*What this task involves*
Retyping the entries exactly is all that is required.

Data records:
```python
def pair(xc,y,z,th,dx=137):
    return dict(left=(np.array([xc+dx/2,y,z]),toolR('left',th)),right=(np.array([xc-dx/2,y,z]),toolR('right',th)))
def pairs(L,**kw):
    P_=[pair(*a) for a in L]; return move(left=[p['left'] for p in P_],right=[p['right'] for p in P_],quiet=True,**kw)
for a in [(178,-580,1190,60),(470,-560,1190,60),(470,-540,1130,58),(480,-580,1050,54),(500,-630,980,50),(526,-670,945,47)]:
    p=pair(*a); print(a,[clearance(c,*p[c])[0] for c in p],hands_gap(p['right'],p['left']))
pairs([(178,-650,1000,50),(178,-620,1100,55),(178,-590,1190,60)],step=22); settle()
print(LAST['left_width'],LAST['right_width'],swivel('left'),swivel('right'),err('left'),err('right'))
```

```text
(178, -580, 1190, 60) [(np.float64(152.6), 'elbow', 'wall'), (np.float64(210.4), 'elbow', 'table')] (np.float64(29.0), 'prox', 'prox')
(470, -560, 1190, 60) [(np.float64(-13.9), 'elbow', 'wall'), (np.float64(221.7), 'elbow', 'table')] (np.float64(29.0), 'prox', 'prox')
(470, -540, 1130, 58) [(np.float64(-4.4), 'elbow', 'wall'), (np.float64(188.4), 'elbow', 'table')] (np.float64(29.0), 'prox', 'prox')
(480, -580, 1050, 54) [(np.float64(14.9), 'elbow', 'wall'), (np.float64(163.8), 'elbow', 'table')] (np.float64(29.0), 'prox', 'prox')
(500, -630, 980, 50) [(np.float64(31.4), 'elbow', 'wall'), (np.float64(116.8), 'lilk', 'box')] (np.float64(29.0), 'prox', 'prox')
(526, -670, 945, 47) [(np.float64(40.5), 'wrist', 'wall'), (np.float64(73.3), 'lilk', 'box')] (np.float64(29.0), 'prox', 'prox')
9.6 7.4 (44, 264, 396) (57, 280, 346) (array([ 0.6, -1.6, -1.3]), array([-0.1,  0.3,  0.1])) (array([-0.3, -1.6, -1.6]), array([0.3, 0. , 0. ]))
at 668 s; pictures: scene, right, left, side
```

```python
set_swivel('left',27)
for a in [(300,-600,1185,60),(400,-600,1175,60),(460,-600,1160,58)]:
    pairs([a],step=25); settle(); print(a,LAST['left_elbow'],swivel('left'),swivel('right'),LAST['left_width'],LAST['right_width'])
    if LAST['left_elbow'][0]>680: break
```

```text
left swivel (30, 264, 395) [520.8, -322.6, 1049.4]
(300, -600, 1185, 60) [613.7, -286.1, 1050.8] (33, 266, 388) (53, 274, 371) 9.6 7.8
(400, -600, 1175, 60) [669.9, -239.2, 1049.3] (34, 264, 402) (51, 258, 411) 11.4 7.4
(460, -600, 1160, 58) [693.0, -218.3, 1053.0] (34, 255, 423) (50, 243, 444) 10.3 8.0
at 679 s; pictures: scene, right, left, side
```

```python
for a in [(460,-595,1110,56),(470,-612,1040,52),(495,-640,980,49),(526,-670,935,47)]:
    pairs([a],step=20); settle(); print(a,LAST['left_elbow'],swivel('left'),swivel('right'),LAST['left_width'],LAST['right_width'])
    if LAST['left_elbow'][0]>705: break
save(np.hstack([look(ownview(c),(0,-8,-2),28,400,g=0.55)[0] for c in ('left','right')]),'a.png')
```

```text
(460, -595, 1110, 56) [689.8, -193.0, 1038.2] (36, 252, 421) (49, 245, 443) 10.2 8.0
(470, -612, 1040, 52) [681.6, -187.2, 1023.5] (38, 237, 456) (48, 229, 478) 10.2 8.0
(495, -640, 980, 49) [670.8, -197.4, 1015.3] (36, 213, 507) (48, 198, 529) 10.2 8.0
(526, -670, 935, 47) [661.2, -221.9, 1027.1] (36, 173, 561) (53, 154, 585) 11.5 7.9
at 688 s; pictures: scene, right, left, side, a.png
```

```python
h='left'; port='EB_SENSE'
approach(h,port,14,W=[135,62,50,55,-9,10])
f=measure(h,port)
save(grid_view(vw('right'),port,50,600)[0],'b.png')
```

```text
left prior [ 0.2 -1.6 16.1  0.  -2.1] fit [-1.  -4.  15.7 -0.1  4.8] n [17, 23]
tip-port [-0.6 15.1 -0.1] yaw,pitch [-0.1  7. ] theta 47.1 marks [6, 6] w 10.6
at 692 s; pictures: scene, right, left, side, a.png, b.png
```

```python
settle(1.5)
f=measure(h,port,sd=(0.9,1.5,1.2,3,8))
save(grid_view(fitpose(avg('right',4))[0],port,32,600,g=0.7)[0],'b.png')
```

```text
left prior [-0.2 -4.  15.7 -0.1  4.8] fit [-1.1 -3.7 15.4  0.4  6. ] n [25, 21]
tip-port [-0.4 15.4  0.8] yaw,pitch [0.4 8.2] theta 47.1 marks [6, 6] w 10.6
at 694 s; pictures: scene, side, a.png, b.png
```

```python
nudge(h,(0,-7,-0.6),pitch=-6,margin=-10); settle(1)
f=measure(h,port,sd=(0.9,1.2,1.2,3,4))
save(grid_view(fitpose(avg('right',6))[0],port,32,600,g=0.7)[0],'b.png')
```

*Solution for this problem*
```python
def pair(xc,y,z,th,dx=137):
    return dict(left=(np.array([xc+dx/2,y,z]),toolR('left',th)),right=(np.array([xc-dx/2,y,z]),toolR('right',th)))
def pairs(L,**kw):
    P_=[pair(*a) for a in L]; return move(left=[p['left'] for p in P_],right=[p['right'] for p in P_],quiet=True,**kw)
for a in [(178,-580,1190,60),(470,-560,1190,60),(470,-540,1130,58),(480,-580,1050,54),(500,-630,980,50),(526,-670,945,47)]:
    p=pair(*a); print(a,[clearance(c,*p[c])[0] for c in p],hands_gap(p['right'],p['left']))
pairs([(178,-650,1000,50),(178,-620,1100,55),(178,-590,1190,60)],step=22); settle()
print(LAST['left_width'],LAST['right_width'],swivel('left'),swivel('right'),err('left'),err('right'))
```

```text
(178, -580, 1190, 60) [(np.float64(152.6), 'elbow', 'wall'), (np.float64(210.4), 'elbow', 'table')] (np.float64(29.0), 'prox', 'prox')
(470, -560, 1190, 60) [(np.float64(-13.9), 'elbow', 'wall'), (np.float64(221.7), 'elbow', 'table')] (np.float64(29.0), 'prox', 'prox')
(470, -540, 1130, 58) [(np.float64(-4.4), 'elbow', 'wall'), (np.float64(188.4), 'elbow', 'table')] (np.float64(29.0), 'prox', 'prox')
(480, -580, 1050, 54) [(np.float64(14.9), 'elbow', 'wall'), (np.float64(163.8), 'elbow', 'table')] (np.float64(29.0), 'prox', 'prox')
(500, -630, 980, 50) [(np.float64(31.4), 'elbow', 'wall'), (np.float64(116.8), 'lilk', 'box')] (np.float64(29.0), 'prox', 'prox')
(526, -670, 945, 47) [(np.float64(40.5), 'wrist', 'wall'), (np.float64(73.3), 'lilk', 'box')] (np.float64(29.0), 'prox', 'prox')
9.6 7.4 (44, 264, 396) (57, 280, 346) (array([ 0.6, -1.6, -1.3]), array([-0.1,  0.3,  0.1])) (array([-0.3, -1.6, -1.6]), array([0.3, 0. , 0. ]))
at 668 s; pictures: scene, right, left, side
```

```python
set_swivel('left',27)
for a in [(300,-600,1185,60),(400,-600,1175,60),(460,-600,1160,58)]:
    pairs([a],step=25); settle(); print(a,LAST['left_elbow'],swivel('left'),swivel('right'),LAST['left_width'],LAST['right_width'])
    if LAST['left_elbow'][0]>680: break
```

```text
left swivel (30, 264, 395) [520.8, -322.6, 1049.4]
(300, -600, 1185, 60) [613.7, -286.1, 1050.8] (33, 266, 388) (53, 274, 371) 9.6 7.8
(400, -600, 1175, 60) [669.9, -239.2, 1049.3] (34, 264, 402) (51, 258, 411) 11.4 7.4
(460, -600, 1160, 58) [693.0, -218.3, 1053.0] (34, 255, 423) (50, 243, 444) 10.3 8.0
at 679 s; pictures: scene, right, left, side
```

```python
for a in [(460,-595,1110,56),(470,-612,1040,52),(495,-640,980,49),(526,-670,935,47)]:
    pairs([a],step=20); settle(); print(a,LAST['left_elbow'],swivel('left'),swivel('right'),LAST['left_width'],LAST['right_width'])
    if LAST['left_elbow'][0]>705: break
save(np.hstack([look(ownview(c),(0,-8,-2),28,400,g=0.55)[0] for c in ('left','right')]),'a.png')
```

```text
(460, -595, 1110, 56) [689.8, -193.0, 1038.2] (36, 252, 421) (49, 245, 443) 10.2 8.0
(470, -612, 1040, 52) [681.6, -187.2, 1023.5] (38, 237, 456) (48, 229, 478) 10.2 8.0
(495, -640, 980, 49) [670.8, -197.4, 1015.3] (36, 213, 507) (48, 198, 529) 10.2 8.0
(526, -670, 935, 47) [661.2, -221.9, 1027.1] (36, 173, 561) (53, 154, 585) 11.5 7.9
at 688 s; pictures: scene, right, left, side, a.png
```

```python
h='left'; port='EB_SENSE'
approach(h,port,14,W=[135,62,50,55,-9,10])
f=measure(h,port)
save(grid_view(vw('right'),port,50,600)[0],'b.png')
```

```text
left prior [ 0.2 -1.6 16.1  0.  -2.1] fit [-1.  -4.  15.7 -0.1  4.8] n [17, 23]
tip-port [-0.6 15.1 -0.1] yaw,pitch [-0.1  7. ] theta 47.1 marks [6, 6] w 10.6
at 692 s; pictures: scene, right, left, side, a.png, b.png
```

```python
settle(1.5)
f=measure(h,port,sd=(0.9,1.5,1.2,3,8))
save(grid_view(fitpose(avg('right',4))[0],port,32,600,g=0.7)[0],'b.png')
```

```text
left prior [-0.2 -4.  15.7 -0.1  4.8] fit [-1.1 -3.7 15.4  0.4  6. ] n [25, 21]
tip-port [-0.4 15.4  0.8] yaw,pitch [0.4 8.2] theta 47.1 marks [6, 6] w 10.6
at 694 s; pictures: scene, side, a.png, b.png
```

```python
nudge(h,(0,-7,-0.6),pitch=-6,margin=-10); settle(1)
f=measure(h,port,sd=(0.9,1.2,1.2,3,4))
save(grid_view(fitpose(avg('right',6))[0],port,32,600,g=0.7)[0],'b.png')
```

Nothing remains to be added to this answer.